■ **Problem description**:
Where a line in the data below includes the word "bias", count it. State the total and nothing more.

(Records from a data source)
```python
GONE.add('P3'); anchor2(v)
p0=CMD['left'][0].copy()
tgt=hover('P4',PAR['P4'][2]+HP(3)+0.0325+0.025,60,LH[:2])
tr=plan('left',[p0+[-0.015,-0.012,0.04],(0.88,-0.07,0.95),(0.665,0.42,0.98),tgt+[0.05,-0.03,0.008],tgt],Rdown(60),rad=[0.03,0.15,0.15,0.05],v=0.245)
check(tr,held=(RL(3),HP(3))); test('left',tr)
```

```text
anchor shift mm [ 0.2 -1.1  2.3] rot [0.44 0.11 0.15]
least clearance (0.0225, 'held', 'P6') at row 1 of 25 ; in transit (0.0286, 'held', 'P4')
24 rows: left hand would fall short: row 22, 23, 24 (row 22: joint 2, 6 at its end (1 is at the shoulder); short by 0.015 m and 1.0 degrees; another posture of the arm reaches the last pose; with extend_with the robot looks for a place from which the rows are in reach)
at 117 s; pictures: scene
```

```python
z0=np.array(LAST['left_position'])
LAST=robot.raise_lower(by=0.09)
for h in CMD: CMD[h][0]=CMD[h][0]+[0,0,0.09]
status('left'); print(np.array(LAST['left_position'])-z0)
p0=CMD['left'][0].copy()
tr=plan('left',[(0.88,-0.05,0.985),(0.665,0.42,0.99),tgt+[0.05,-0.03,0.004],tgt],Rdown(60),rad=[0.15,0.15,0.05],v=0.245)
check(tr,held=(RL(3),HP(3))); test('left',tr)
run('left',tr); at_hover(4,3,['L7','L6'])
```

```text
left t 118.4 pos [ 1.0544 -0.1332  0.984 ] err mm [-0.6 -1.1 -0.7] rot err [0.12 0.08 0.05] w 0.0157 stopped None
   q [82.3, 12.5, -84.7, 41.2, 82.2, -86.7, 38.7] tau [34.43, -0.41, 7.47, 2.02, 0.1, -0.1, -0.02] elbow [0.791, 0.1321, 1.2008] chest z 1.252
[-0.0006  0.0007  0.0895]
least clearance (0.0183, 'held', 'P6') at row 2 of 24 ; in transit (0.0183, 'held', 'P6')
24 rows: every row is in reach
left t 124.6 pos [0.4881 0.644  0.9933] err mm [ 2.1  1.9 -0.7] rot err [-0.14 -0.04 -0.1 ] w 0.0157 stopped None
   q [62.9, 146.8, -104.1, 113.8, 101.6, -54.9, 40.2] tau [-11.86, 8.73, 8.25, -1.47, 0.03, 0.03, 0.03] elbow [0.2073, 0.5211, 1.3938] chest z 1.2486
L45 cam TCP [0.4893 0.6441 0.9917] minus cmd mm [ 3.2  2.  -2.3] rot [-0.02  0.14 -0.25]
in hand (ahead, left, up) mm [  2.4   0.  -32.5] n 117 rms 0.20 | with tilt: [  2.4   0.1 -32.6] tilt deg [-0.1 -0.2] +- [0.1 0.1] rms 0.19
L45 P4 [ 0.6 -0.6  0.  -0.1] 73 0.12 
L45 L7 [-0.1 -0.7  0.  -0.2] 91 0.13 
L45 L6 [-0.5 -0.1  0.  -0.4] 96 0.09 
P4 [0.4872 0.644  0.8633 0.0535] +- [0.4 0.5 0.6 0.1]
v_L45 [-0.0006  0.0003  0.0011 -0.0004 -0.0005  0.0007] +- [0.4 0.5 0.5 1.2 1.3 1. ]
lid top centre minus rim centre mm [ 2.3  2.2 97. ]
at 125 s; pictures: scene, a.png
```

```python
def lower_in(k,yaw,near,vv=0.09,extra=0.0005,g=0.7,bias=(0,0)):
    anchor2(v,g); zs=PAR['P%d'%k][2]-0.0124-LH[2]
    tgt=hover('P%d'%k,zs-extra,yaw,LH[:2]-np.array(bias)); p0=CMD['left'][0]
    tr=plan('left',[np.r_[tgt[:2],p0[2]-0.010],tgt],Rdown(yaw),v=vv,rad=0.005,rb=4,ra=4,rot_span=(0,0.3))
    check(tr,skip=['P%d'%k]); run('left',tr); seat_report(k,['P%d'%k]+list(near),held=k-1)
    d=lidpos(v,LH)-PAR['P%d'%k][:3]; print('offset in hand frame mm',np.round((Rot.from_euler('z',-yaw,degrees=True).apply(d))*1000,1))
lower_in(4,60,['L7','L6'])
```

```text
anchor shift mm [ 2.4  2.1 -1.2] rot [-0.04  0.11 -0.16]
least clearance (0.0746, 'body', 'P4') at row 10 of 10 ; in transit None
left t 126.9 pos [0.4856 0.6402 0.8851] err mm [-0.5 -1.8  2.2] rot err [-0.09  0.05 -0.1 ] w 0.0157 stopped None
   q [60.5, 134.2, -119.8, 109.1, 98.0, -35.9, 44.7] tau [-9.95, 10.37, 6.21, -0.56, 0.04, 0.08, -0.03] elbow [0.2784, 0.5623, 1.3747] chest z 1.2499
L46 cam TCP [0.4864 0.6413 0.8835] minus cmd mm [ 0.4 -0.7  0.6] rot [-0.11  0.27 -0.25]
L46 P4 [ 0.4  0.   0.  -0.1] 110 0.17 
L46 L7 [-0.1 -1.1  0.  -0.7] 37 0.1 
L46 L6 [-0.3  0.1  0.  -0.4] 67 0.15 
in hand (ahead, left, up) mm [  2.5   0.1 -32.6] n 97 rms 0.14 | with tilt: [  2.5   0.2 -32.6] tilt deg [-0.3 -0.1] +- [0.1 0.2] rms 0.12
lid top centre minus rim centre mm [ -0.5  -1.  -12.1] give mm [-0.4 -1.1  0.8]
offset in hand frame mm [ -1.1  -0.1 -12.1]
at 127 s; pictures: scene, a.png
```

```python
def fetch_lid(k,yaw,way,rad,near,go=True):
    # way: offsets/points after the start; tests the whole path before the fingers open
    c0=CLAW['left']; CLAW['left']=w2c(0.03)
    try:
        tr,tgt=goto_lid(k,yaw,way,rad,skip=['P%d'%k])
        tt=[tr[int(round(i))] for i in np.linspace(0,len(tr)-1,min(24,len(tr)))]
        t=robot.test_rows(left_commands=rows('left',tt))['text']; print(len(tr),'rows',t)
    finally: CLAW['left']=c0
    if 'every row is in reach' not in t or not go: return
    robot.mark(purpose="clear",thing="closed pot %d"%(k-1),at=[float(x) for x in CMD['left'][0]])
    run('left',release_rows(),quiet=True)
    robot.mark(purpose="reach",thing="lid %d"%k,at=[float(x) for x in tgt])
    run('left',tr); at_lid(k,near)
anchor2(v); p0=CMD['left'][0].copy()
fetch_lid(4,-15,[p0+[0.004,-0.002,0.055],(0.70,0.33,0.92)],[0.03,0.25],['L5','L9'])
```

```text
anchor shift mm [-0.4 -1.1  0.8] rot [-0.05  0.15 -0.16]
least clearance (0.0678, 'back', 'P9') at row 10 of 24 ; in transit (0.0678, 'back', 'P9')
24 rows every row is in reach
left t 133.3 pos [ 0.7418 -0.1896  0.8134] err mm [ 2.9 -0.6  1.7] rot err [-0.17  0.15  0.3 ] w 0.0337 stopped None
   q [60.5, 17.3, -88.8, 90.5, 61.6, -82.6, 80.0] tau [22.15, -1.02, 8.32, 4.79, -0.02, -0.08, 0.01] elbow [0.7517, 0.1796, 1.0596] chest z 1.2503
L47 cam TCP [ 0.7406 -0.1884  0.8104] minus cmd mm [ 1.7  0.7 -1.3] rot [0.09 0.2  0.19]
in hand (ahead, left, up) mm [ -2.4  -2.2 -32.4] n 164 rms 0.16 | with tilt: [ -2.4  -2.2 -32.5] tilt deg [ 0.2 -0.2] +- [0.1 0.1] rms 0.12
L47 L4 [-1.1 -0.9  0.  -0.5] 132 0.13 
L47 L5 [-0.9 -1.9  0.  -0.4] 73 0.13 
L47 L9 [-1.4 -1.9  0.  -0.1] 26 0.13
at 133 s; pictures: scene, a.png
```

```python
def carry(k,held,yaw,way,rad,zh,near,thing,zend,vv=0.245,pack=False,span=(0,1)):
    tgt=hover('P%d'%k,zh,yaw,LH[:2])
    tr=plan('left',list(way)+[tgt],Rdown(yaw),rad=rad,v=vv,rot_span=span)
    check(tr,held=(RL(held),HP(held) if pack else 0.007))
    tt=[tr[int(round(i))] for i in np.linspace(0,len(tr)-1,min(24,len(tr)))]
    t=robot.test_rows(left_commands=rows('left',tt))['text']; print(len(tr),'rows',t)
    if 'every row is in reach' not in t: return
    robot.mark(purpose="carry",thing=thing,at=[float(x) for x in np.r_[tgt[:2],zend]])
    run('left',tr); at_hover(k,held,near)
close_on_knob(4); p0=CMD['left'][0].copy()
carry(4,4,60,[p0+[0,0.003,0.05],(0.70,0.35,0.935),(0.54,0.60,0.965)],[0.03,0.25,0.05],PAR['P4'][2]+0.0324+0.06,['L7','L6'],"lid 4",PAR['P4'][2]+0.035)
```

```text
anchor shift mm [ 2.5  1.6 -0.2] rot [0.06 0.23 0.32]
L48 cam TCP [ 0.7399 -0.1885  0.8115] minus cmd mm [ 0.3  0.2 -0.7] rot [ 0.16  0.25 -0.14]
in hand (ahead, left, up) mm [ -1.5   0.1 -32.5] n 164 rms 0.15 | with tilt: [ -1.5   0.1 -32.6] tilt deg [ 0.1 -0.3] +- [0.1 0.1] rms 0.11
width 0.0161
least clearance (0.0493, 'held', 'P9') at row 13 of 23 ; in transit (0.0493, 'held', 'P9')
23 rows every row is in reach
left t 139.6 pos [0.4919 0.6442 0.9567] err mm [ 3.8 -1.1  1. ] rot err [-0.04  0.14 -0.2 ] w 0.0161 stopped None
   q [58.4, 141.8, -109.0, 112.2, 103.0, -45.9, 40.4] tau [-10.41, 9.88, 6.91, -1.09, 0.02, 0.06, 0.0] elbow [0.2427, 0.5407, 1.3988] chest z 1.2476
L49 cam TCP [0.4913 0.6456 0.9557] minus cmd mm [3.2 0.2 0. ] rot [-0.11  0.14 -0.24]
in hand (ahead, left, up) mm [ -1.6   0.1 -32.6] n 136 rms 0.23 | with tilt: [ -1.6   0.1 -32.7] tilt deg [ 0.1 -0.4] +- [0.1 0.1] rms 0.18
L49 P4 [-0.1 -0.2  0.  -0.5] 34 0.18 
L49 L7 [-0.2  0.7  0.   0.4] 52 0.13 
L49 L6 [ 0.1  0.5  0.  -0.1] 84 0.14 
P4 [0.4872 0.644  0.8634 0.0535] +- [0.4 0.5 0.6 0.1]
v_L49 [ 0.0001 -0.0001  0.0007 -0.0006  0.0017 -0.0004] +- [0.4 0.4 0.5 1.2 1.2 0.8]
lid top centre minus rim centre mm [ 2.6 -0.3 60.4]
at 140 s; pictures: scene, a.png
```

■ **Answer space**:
2